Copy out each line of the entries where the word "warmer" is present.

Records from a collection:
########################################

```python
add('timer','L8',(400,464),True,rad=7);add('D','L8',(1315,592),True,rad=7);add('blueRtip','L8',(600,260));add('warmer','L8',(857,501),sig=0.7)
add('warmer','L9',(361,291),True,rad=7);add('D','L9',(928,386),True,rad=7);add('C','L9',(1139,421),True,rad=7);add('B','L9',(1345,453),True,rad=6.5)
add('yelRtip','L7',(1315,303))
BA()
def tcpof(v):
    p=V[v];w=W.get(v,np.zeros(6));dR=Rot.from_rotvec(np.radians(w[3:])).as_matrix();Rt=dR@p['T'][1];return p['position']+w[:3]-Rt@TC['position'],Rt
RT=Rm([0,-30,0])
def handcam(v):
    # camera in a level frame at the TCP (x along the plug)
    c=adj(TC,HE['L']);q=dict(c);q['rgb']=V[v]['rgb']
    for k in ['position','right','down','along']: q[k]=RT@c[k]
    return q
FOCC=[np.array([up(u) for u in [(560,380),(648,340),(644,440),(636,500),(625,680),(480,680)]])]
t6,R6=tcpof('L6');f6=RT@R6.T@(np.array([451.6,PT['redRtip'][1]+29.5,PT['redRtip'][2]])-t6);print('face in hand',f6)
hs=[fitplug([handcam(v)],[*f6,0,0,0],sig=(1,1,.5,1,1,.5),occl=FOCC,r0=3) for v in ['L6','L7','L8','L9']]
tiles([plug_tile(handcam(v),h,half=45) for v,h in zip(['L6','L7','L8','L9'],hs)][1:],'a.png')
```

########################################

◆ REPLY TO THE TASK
add('timer','L8',(400,464),True,rad=7);add('D','L8',(1315,592),True,rad=7);add('blueRtip','L8',(600,260));add('warmer','L8',(857,501),sig=0.7)
add('warmer','L9',(361,291),True,rad=7);add('D','L9',(928,386),True,rad=7);add('C','L9',(1139,421),True,rad=7);add('B','L9',(1345,453),True,rad=6.5)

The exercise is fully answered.